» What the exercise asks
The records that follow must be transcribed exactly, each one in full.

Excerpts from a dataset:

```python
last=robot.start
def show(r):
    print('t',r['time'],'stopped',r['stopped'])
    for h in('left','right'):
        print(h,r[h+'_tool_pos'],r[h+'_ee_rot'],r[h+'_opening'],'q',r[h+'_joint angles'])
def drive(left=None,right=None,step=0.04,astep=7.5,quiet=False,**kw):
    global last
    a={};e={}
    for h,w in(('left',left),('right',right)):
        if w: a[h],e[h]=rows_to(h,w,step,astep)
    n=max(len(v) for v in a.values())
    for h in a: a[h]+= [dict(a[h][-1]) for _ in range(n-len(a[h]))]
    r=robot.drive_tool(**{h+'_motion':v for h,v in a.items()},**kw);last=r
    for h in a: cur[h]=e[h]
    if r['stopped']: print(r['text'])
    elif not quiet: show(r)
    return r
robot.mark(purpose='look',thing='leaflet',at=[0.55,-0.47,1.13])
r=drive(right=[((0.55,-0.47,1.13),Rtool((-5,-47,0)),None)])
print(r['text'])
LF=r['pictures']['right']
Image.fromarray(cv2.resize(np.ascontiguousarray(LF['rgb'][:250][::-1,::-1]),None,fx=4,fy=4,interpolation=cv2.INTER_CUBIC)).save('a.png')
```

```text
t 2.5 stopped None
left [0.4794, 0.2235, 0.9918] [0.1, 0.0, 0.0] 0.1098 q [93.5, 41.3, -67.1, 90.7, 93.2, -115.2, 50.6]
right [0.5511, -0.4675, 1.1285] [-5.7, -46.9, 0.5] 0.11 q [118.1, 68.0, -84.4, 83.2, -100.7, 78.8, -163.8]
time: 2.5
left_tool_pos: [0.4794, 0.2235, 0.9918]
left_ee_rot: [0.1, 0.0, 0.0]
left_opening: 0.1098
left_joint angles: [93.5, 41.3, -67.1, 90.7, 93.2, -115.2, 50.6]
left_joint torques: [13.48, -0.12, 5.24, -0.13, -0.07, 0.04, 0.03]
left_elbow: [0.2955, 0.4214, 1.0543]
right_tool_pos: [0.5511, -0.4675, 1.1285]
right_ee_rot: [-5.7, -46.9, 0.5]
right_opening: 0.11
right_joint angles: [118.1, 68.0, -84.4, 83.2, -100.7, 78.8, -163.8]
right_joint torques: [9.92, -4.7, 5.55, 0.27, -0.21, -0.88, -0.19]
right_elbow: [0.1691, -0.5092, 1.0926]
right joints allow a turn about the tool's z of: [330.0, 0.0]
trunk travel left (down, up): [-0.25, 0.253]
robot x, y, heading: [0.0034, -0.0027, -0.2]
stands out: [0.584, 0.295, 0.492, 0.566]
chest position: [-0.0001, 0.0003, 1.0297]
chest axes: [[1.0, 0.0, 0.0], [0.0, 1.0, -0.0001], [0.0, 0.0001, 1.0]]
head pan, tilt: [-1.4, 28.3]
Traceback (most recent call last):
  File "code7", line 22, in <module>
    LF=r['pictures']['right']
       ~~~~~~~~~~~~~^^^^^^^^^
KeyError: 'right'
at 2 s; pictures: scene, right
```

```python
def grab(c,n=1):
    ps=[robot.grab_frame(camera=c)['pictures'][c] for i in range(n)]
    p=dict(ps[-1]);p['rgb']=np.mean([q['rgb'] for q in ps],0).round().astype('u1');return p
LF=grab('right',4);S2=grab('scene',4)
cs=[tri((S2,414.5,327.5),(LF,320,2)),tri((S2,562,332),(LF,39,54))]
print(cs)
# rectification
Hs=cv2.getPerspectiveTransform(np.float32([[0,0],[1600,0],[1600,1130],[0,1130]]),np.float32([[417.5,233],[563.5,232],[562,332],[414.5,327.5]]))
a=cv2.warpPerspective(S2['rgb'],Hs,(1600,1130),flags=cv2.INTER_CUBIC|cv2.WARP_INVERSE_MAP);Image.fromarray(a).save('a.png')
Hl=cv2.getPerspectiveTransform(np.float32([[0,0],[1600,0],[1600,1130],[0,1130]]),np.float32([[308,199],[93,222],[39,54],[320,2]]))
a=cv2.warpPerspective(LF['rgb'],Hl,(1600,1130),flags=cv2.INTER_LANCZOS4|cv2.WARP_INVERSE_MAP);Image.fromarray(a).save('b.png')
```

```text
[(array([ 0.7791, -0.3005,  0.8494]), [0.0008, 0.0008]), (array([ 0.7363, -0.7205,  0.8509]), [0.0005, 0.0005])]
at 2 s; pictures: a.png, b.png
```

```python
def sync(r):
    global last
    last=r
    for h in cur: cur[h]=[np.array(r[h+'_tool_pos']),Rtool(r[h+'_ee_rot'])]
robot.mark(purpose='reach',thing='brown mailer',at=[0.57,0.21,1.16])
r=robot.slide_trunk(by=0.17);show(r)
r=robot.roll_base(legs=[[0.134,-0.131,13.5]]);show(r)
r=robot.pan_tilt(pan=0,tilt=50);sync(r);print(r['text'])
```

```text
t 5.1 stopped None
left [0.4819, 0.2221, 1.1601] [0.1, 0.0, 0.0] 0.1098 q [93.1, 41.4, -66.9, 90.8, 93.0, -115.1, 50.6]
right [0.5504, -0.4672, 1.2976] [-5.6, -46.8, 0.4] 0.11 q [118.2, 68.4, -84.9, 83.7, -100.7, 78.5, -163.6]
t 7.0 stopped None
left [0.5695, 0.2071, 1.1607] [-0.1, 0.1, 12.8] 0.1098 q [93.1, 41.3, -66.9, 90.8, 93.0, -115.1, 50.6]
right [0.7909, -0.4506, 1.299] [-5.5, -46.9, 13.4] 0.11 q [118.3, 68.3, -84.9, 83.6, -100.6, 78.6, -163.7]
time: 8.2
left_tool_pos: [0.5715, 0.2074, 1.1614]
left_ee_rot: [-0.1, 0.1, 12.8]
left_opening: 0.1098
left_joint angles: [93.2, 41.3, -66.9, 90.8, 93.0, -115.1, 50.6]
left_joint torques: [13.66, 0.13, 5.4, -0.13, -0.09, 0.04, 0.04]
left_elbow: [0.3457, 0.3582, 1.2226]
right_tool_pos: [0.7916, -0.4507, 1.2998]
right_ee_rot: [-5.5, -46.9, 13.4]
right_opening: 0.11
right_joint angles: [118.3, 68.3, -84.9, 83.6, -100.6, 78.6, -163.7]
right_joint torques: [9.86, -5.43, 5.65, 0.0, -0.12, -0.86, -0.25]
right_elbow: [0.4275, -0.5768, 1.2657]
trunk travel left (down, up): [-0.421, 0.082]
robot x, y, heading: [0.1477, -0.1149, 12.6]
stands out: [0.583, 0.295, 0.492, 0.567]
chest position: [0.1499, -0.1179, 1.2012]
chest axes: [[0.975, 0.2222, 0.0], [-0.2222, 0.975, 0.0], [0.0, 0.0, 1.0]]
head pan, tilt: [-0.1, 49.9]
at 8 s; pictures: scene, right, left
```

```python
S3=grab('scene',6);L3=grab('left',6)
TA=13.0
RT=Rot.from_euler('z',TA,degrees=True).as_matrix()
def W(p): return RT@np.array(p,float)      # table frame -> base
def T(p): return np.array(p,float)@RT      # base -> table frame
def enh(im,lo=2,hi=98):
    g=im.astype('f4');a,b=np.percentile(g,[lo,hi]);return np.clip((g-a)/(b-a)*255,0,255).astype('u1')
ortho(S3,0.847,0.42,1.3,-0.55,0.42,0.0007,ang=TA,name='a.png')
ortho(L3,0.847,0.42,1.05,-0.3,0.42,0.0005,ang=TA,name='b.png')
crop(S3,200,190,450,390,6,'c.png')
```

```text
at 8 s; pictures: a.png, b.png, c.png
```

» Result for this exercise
```python
last=robot.start
def show(r):
    print('t',r['time'],'stopped',r['stopped'])
    for h in('left','right'):
        print(h,r[h+'_tool_pos'],r[h+'_ee_rot'],r[h+'_opening'],'q',r[h+'_joint angles'])
def drive(left=None,right=None,step=0.04,astep=7.5,quiet=False,**kw):
    global last
    a={};e={}
    for h,w in(('left',left),('right',right)):
        if w: a[h],e[h]=rows_to(h,w,step,astep)
    n=max(len(v) for v in a.values())
    for h in a: a[h]+= [dict(a[h][-1]) for _ in range(n-len(a[h]))]
    r=robot.drive_tool(**{h+'_motion':v for h,v in a.items()},**kw);last=r
    for h in a: cur[h]=e[h]
    if r['stopped']: print(r['text'])
    elif not quiet: show(r)
    return r
robot.mark(purpose='look',thing='leaflet',at=[0.55,-0.47,1.13])
r=drive(right=[((0.55,-0.47,1.13),Rtool((-5,-47,0)),None)])
print(r['text'])
LF=r['pictures']['right']
Image.fromarray(cv2.resize(np.ascontiguousarray(LF['rgb'][:250][::-1,::-1]),None,fx=4,fy=4,interpolation=cv2.INTER_CUBIC)).save('a.png')
```

```text
t 2.5 stopped None
left [0.4794, 0.2235, 0.9918] [0.1, 0.0, 0.0] 0.1098 q [93.5, 41.3, -67.1, 90.7, 93.2, -115.2, 50.6]
right [0.5511, -0.4675, 1.1285] [-5.7, -46.9, 0.5] 0.11 q [118.1, 68.0, -84.4, 83.2, -100.7, 78.8, -163.8]
time: 2.5
left_tool_pos: [0.4794, 0.2235, 0.9918]
left_ee_rot: [0.1, 0.0, 0.0]
left_opening: 0.1098
left_joint angles: [93.5, 41.3, -67.1, 90.7, 93.2, -115.2, 50.6]
left_joint torques: [13.48, -0.12, 5.24, -0.13, -0.07, 0.04, 0.03]
left_elbow: [0.2955, 0.4214, 1.0543]
right_tool_pos: [0.5511, -0.4675, 1.1285]
right_ee_rot: [-5.7, -46.9, 0.5]
right_opening: 0.11
right_joint angles: [118.1, 68.0, -84.4, 83.2, -100.7, 78.8, -163.8]
right_joint torques: [9.92, -4.7, 5.55, 0.27, -0.21, -0.88, -0.19]
right_elbow: [0.1691, -0.5092, 1.0926]
right joints allow a turn about the tool's z of: [330.0, 0.0]
trunk travel left (down, up): [-0.25, 0.253]
robot x, y, heading: [0.0034, -0.0027, -0.2]
stands out: [0.584, 0.295, 0.492, 0.566]
chest position: [-0.0001, 0.0003, 1.0297]
chest axes: [[1.0, 0.0, 0.0], [0.0, 1.0, -0.0001], [0.0, 0.0001, 1.0]]
head pan, tilt: [-1.4, 28.3]
Traceback (most recent call last):
  File "code7", line 22, in <module>
    LF=r['pictures']['right']
       ~~~~~~~~~~~~~^^^^^^^^^
KeyError: 'right'
at 2 s; pictures: scene, right
```

```python
def grab(c,n=1):
    ps=[robot.grab_frame(camera=c)['pictures'][c] for i in range(n)]
    p=dict(ps[-1]);p['rgb']=np.mean([q['rgb'] for q in ps],0).round().astype('u1');return p
LF=grab('right',4);S2=grab('scene',4)
cs=[tri((S2,414.5,327.5),(LF,320,2)),tri((S2,562,332),(LF,39,54))]
print(cs)
# rectification
Hs=cv2.getPerspectiveTransform(np.float32([[0,0],[1600,0],[1600,1130],[0,1130]]),np.float32([[417.5,233],[563.5,232],[562,332],[414.5,327.5]]))
a=cv2.warpPerspective(S2['rgb'],Hs,(1600,1130),flags=cv2.INTER_CUBIC|cv2.WARP_INVERSE_MAP);Image.fromarray(a).save('a.png')
Hl=cv2.getPerspectiveTransform(np.float32([[0,0],[1600,0],[1600,1130],[0,1130]]),np.float32([[308,199],[93,222],[39,54],[320,2]]))
a=cv2.warpPerspective(LF['rgb'],Hl,(1600,1130),flags=cv2.INTER_LANCZOS4|cv2.WARP_INVERSE_MAP);Image.fromarray(a).save('b.png')
```

```text
[(array([ 0.7791, -0.3005,  0.8494]), [0.0008, 0.0008]), (array([ 0.7363, -0.7205,  0.8509]), [0.0005, 0.0005])]
at 2 s; pictures: a.png, b.png
```

```python
def sync(r):
    global last
    last=r
    for h in cur: cur[h]=[np.array(r[h+'_tool_pos']),Rtool(r[h+'_ee_rot'])]
robot.mark(purpose='reach',thing='brown mailer',at=[0.57,0.21,1.16])
r=robot.slide_trunk(by=0.17);show(r)
r=robot.roll_base(legs=[[0.134,-0.131,13.5]]);show(r)
r=robot.pan_tilt(pan=0,tilt=50);sync(r);print(r['text'])
```

```text
t 5.1 stopped None
left [0.4819, 0.2221, 1.1601] [0.1, 0.0, 0.0] 0.1098 q [93.1, 41.4, -66.9, 90.8, 93.0, -115.1, 50.6]
right [0.5504, -0.4672, 1.2976] [-5.6, -46.8, 0.4] 0.11 q [118.2, 68.4, -84.9, 83.7, -100.7, 78.5, -163.6]
t 7.0 stopped None
left [0.5695, 0.2071, 1.1607] [-0.1, 0.1, 12.8] 0.1098 q [93.1, 41.3, -66.9, 90.8, 93.0, -115.1, 50.6]
right [0.7909, -0.4506, 1.299] [-5.5, -46.9, 13.4] 0.11 q [118.3, 68.3, -84.9, 83.6, -100.6, 78.6, -163.7]
time: 8.2
left_tool_pos: [0.5715, 0.2074, 1.1614]
left_ee_rot: [-0.1, 0.1, 12.8]
left_opening: 0.1098
left_joint angles: [93.2, 41.3, -66.9, 90.8, 93.0, -115.1, 50.6]
left_joint torques: [13.66, 0.13, 5.4, -0.13, -0.09, 0.04, 0.04]
left_elbow: [0.3457, 0.3582, 1.2226]
right_tool_pos: [0.7916, -0.4507, 1.2998]
right_ee_rot: [-5.5, -46.9, 13.4]
right_opening: 0.11
right_joint angles: [118.3, 68.3, -84.9, 83.6, -100.6, 78.6, -163.7]
right_joint torques: [9.86, -5.43, 5.65, 0.0, -0.12, -0.86, -0.25]
right_elbow: [0.4275, -0.5768, 1.2657]
trunk travel left (down, up): [-0.421, 0.082]
robot x, y, heading: [0.1477, -0.1149, 12.6]
stands out: [0.583, 0.295, 0.492, 0.567]
chest position: [0.1499, -0.1179, 1.2012]
chest axes: [[0.975, 0.2222, 0.0], [-0.2222, 0.975, 0.0], [0.0, 0.0, 1.0]]
head pan, tilt: [-0.1, 49.9]
at 8 s; pictures: scene, right, left
```

```python
S3=grab('scene',6);L3=grab('left',6)
TA=13.0
RT=Rot.from_euler('z',TA,degrees=True).as_matrix()
def W(p): return RT@np.array(p,float)      # table frame -> base
def T(p): return np.array(p,float)@RT      # base -> table frame
def enh(im,lo=2,hi=98):
    g=im.astype('f4');a,b=np.percentile(g,[lo,hi]);return np.clip((g-a)/(b-a)*255,0,255).astype('u1')
ortho(S3,0.847,0.42,1.3,-0.55,0.42,0.0007,ang=TA,name='a.png')
ortho(L3,0.847,0.42,1.05,-0.3,0.42,0.0005,ang=TA,name='b.png')
crop(S3,200,190,450,390,6,'c.png')
```

```text
at 8 s; pictures: a.png, b.png, c.png
```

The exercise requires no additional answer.